Looks good overall. What do you think of naming the vector functions colVectorOf and toColVector to make it explicit that the user will be getting a vertical vector? Might make it more consistent with asColVector, and open the door to having rowVectorOf and toRowVector variants as well.

thomasnield commented 5 years ago

I think that makes perfect sense. Ill tweak those function names to indicate col vectors.

thomasnield commented 5 years ago

I put in the proposed changes, thanks. Please let me know if there is anything else.

drmoose commented 5 years ago

Once I figured out what it was doing, @thomasnield's toMatrix is an awesome idea, but I did have to read the source to figure out what it was doing. You might consider renaming it as well to something more descriptive -- just reading the example, I couldn't figure out what the callbacks were doing. The best I've been able to think of is mapAsRows/mapAsCols, but I'm not sure that's good either.

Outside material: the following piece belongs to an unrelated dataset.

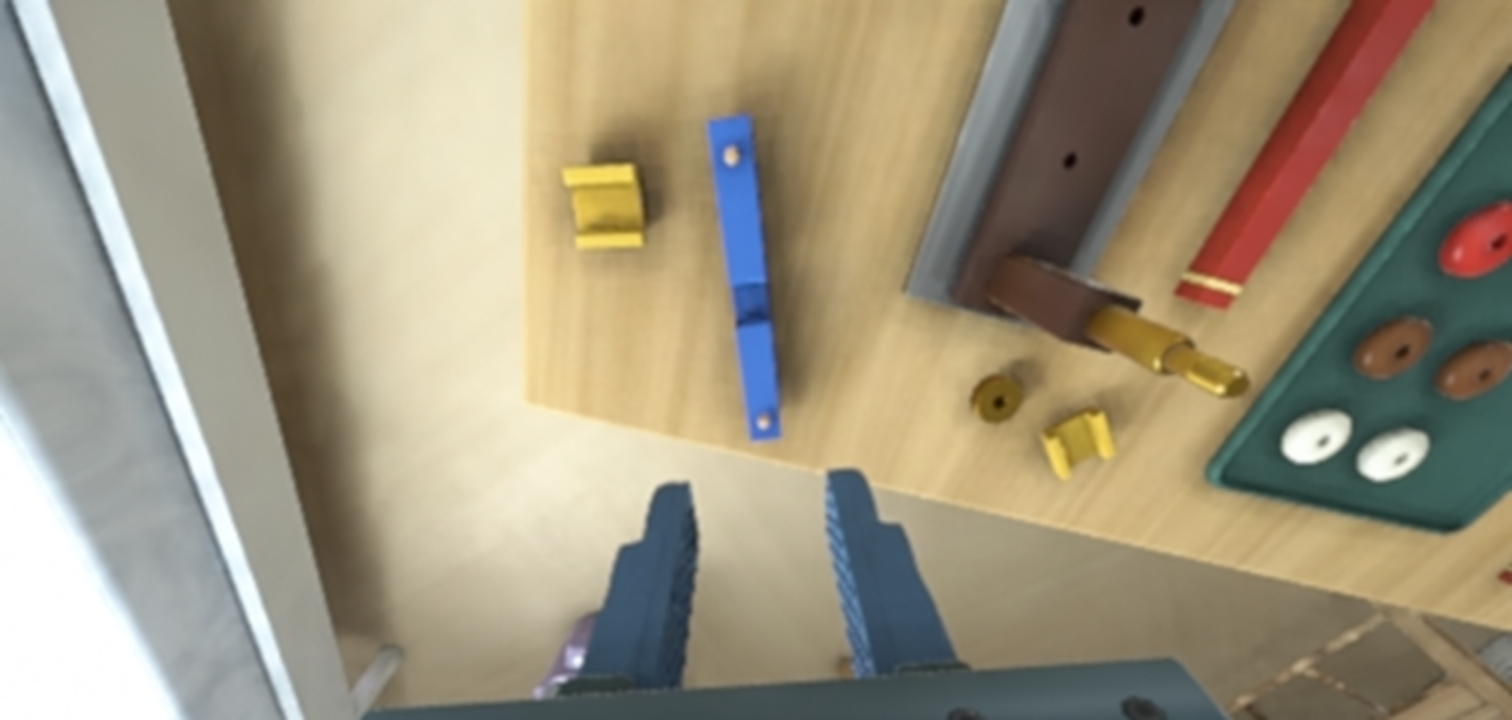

Sorry for barging in on somebody else's PR. By whatever name, :+1:

thomasnield commented 5 years ago

@drmoose that is an interesting idea. I see your intention with mapAsRows() and mapAsCols() but I don't think it communicates effectively that the elements are going into a Matrix. I suppose we could add an optional argument to toMatrix() specifying each element supplying to a column of values rather than a row. You can also transpose it after population....

thomasnield commented 5 years ago

Maybe mapToMatrix()? If that example was confusing, maybe it is esoteric and only makes sense to me....

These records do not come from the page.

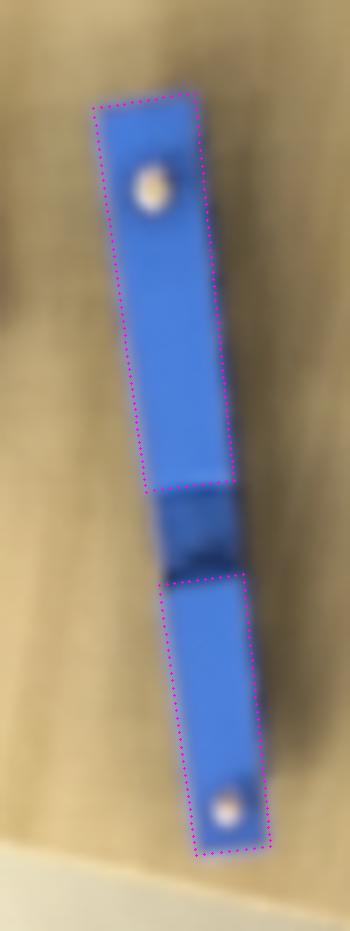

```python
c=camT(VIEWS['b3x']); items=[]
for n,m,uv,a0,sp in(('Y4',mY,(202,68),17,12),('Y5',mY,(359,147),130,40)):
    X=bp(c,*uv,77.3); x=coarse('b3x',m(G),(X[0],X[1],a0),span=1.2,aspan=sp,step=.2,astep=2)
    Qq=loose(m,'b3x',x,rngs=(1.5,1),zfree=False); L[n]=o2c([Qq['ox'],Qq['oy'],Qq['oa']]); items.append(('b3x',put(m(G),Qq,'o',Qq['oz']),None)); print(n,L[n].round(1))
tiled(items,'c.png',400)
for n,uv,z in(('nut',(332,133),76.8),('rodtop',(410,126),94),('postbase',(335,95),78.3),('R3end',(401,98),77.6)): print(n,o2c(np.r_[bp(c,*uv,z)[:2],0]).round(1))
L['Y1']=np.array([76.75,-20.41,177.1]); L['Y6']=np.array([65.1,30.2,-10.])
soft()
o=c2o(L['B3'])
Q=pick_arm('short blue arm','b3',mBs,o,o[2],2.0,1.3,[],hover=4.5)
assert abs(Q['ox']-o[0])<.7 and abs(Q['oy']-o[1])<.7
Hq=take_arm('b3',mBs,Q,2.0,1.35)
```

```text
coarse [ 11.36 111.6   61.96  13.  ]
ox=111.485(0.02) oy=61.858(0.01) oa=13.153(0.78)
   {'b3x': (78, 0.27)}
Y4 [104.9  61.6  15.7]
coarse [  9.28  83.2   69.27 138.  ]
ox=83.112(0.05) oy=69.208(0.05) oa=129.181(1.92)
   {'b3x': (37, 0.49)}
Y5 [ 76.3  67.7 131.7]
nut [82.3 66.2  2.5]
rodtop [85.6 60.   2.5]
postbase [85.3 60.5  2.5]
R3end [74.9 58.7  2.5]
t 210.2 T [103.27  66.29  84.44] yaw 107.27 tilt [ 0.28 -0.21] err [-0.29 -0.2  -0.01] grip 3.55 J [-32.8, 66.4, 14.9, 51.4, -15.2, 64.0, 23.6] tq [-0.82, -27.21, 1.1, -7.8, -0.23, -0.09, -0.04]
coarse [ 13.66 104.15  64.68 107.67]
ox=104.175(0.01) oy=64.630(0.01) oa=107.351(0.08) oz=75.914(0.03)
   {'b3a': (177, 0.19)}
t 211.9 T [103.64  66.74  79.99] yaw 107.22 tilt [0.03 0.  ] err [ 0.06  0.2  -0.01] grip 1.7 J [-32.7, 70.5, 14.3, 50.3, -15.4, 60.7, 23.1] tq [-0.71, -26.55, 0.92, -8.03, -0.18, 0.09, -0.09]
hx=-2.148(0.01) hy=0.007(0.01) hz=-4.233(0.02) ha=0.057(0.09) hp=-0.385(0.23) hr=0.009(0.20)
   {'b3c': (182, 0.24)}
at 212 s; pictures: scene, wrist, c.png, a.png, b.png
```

kyonifer commented 5 years ago

I think having an extension named toMatrix() on Iterables et al makes sense, but usually the signature of these types of extensions take no arguments (i.e. foo.toList() in kotlin). The ability to specify selectors is powerful, so probably what we want here is to also add a default case where calling Iterable<T>.toMatrix() with no selectors specified by the user tries to directly insert each element into a matrix with a default selector, e.g.

listOf(1,2,3).toMatrix() // returns [1,2,3].T
listOf(1,2,3).toMatrix( { it }, {it + 100} ) // returns [1, 101 end 2, 102 end 3, 103]

That way we get the power of selectors but also the intuitive default behavior of "try and make this sequence of numerical things into a vector for me". Probably it makes sense to define the toMatrix() form without arguments only on numerical types, so we'll want to generate those extensions for each primitive. Going to merge this as-is for now as I think the only changes needed are augmentation of some default cases.

thomasnield commented 5 years ago

Sweet! Thank you, looking forward to the next release!